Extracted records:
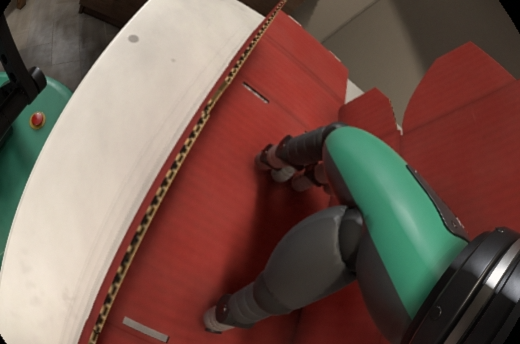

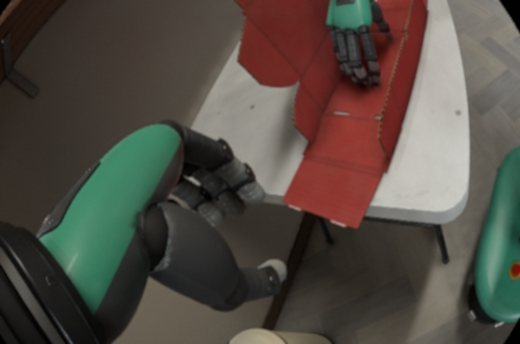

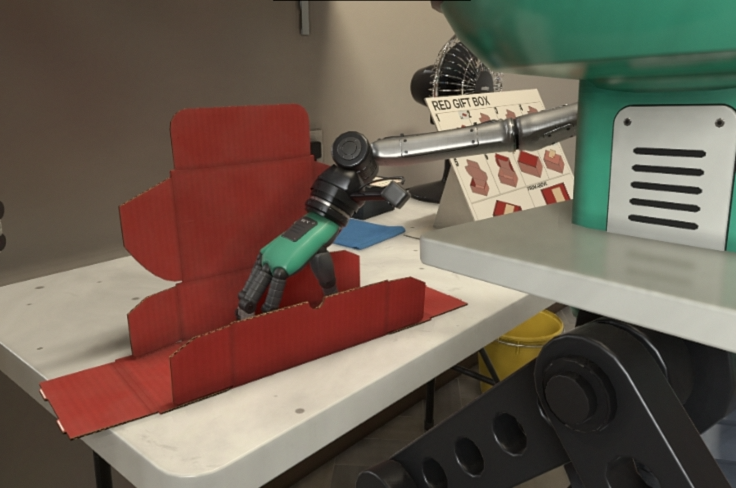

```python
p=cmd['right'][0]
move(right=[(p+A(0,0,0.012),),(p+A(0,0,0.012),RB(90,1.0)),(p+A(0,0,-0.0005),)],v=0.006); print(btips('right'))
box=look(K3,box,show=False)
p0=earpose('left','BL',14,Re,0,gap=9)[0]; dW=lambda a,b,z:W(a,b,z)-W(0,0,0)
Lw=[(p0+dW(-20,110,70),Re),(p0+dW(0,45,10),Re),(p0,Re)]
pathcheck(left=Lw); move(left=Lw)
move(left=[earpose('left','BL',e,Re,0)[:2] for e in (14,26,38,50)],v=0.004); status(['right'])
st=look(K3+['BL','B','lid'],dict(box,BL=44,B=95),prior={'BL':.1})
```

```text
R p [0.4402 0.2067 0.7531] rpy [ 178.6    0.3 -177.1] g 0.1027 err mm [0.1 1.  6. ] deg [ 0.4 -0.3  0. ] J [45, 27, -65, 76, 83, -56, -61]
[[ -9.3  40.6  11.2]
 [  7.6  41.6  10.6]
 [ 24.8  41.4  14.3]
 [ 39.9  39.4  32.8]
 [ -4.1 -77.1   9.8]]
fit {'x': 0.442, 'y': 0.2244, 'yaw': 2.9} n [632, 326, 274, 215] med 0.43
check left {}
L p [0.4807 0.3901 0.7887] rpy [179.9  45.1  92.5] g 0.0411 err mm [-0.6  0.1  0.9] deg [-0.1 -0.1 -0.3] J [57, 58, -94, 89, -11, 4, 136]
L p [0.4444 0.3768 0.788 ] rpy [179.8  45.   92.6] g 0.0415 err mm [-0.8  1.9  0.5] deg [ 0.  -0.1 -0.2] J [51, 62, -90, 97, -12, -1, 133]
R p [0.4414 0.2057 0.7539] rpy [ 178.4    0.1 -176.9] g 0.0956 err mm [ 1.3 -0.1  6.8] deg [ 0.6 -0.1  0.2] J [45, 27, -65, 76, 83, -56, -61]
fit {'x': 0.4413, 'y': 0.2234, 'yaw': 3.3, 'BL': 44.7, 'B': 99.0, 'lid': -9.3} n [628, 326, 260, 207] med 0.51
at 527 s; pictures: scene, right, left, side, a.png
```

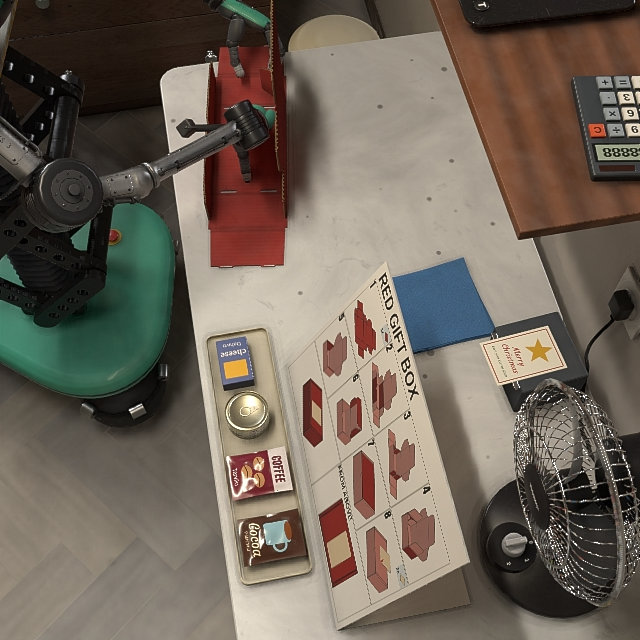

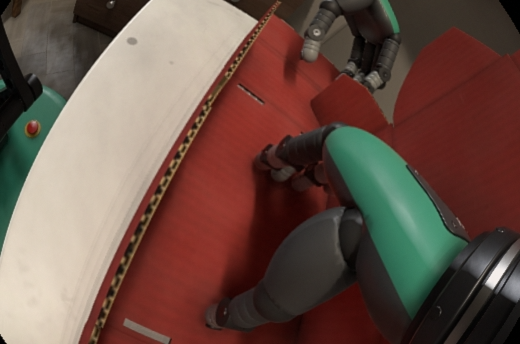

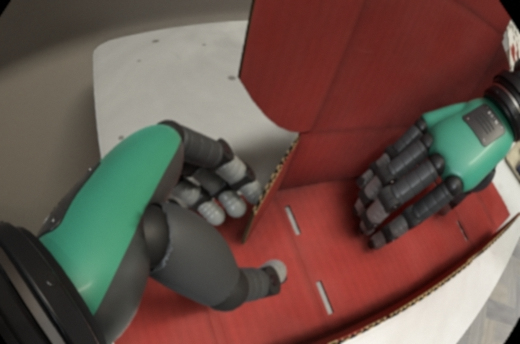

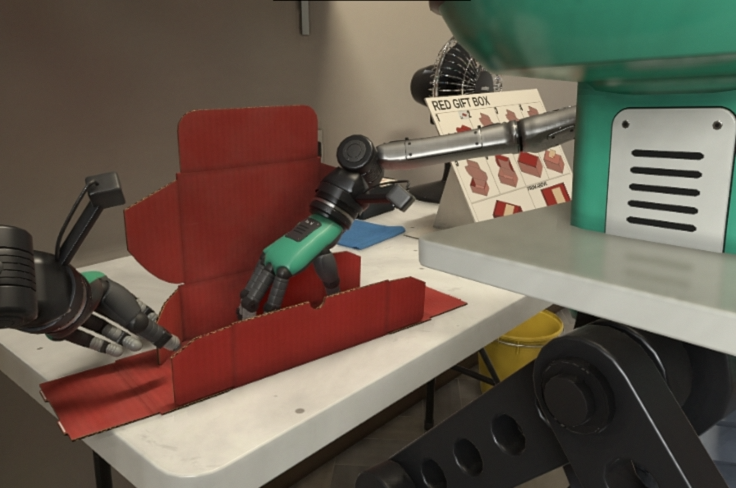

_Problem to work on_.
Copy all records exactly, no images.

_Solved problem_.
```python
p=cmd['right'][0]
move(right=[(p+A(0,0,0.012),),(p+A(0,0,0.012),RB(90,1.0)),(p+A(0,0,-0.0005),)],v=0.006); print(btips('right'))
box=look(K3,box,show=False)
p0=earpose('left','BL',14,Re,0,gap=9)[0]; dW=lambda a,b,z:W(a,b,z)-W(0,0,0)
Lw=[(p0+dW(-20,110,70),Re),(p0+dW(0,45,10),Re),(p0,Re)]
pathcheck(left=Lw); move(left=Lw)
move(left=[earpose('left','BL',e,Re,0)[:2] for e in (14,26,38,50)],v=0.004); status(['right'])
st=look(K3+['BL','B','lid'],dict(box,BL=44,B=95),prior={'BL':.1})
```

```text
R p [0.4402 0.2067 0.7531] rpy [ 178.6    0.3 -177.1] g 0.1027 err mm [0.1 1.  6. ] deg [ 0.4 -0.3  0. ] J [45, 27, -65, 76, 83, -56, -61]
[[ -9.3  40.6  11.2]
 [  7.6  41.6  10.6]
 [ 24.8  41.4  14.3]
 [ 39.9  39.4  32.8]
 [ -4.1 -77.1   9.8]]
fit {'x': 0.442, 'y': 0.2244, 'yaw': 2.9} n [632, 326, 274, 215] med 0.43
check left {}
L p [0.4807 0.3901 0.7887] rpy [179.9  45.1  92.5] g 0.0411 err mm [-0.6  0.1  0.9] deg [-0.1 -0.1 -0.3] J [57, 58, -94, 89, -11, 4, 136]
L p [0.4444 0.3768 0.788 ] rpy [179.8  45.   92.6] g 0.0415 err mm [-0.8  1.9  0.5] deg [ 0.  -0.1 -0.2] J [51, 62, -90, 97, -12, -1, 133]
R p [0.4414 0.2057 0.7539] rpy [ 178.4    0.1 -176.9] g 0.0956 err mm [ 1.3 -0.1  6.8] deg [ 0.6 -0.1  0.2] J [45, 27, -65, 76, 83, -56, -61]
fit {'x': 0.4413, 'y': 0.2234, 'yaw': 3.3, 'BL': 44.7, 'B': 99.0, 'lid': -9.3} n [628, 326, 260, 207] med 0.51
at 527 s; pictures: scene, right, left, side, a.png
```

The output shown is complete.